Mark Klassen is the Director of Technical Services for the Canadian Cattlemen’s Association where he provides technical expertise related to market intelligence and technical marketing programs as well as policy analysis and management of research projects in the areas of international trade, food safety, beef quality, and production enhancing technology.

Mentee: Dr. Gabriel Riberio
Mentors: Bryan Thiessen and Dirk Burken  

Dr. Gabriel Ribeiro comes from a family of beef and dairy farmers in the state of Minas Gerais, Brazil. He obtained a Veterinary Medicine degree, and a MSc. and Ph.D. (with distinction) in Animal Science (ruminant nutrition) from the Federal University of Minas Gerais (UFMG) in Brazil. During his Ph.D., he undertook a year of study at Agriculture and Agri-Food Canada’s Lethbridge Research and Development Centre, working with Dr. Tim McAllister. Upon completion of his Ph.D. he went back to the Lethbridge Research and Development Centre to continue working as a post-doctoral fellow. Dr. Ribeiro accepted a position as Assistant Professor of Production Animal Nutrition in the Faculty of Veterinary Medicine at the University of Calgary. His research focuses on strategies to improve beef cattle production, reduce its effects on the environment, and increase profitability. Currently he is working on a variety of projects that aim to optimize grain and forage processing technologies, with the aim of improving rumen health, feed efficiency, and beef cattle productivity; and projects that aims to develop feed additives that can reduce rumen methane emissions.

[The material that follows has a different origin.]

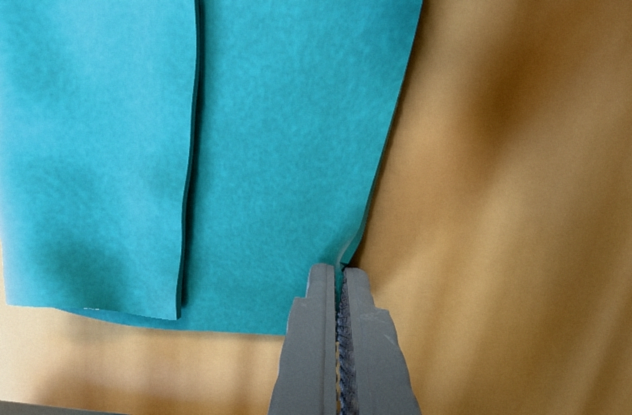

Bryan Theisen is an owner/operator of Namaka Farms Inc., a feedlot and farming operation located in Strathmore, AB and Outlook, SK. Bryan is a past chair of the Beef Cattle Research Council. Bryan has also spent time as a board member for the Alberta Beef Producers and the Canadian Cattlemen’s Association.

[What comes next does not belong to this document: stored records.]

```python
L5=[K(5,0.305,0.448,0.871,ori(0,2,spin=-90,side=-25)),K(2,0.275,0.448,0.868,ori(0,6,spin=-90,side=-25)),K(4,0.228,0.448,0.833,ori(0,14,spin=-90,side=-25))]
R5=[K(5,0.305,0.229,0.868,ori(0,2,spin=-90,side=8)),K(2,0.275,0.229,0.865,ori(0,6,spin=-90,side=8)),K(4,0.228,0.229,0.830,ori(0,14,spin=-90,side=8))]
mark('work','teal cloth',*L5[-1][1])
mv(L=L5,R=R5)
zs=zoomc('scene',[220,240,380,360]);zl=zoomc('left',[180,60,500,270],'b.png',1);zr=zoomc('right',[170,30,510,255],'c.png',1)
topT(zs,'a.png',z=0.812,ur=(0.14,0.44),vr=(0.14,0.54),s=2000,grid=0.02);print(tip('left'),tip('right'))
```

Dirk Burken is a feedlot nutritionist with Allied Marketing Group Inc., a group of feedlot owners that operate 14 feedlots in Alberta and Saskatchewan. Dirk has been employed with the group for 3.5 years and lives in Coaldale, AB with his wife Amanda and two daughters, Tynsleigh and Morgan. Dirk is originally from Nebraska and received his BS in Animal Science from the University of Nebraska, a MS in Animal Science from Oklahoma State University, and a PhD in Animal Science Ruminant Nutrition from the University of Nebraska. His dissertation was in researching ways of feeding corn silage in modern feedlot diets with distillers grains.

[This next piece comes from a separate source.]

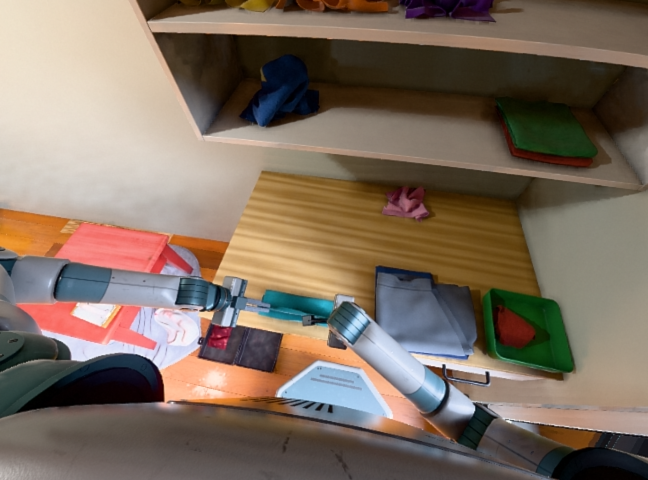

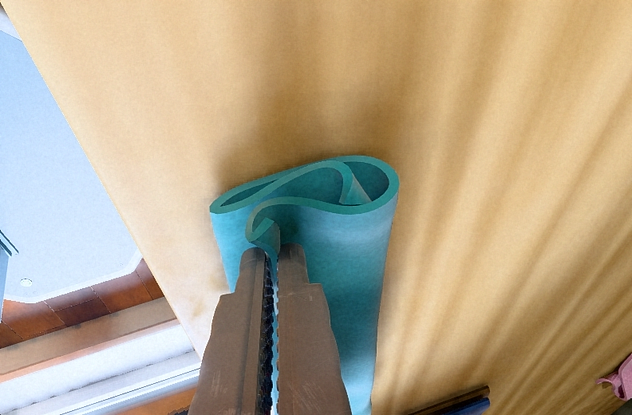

The Beef Researcher Mentorship Program provides upcoming and new applied researchers with the opportunity to deepen their understanding of the needs of the beef industry in practical and meaningful ways. Participants are paired with innovative cattle producers and other industry professionals for a one year mentorship along with a travel budget to attend industry meetings, producer workshops, and farm tours. The program complements similar programs in existence but for which some researchers may not be eligible. Funding is made available in part through the technology transfer initiative within the Beef Science Cluster.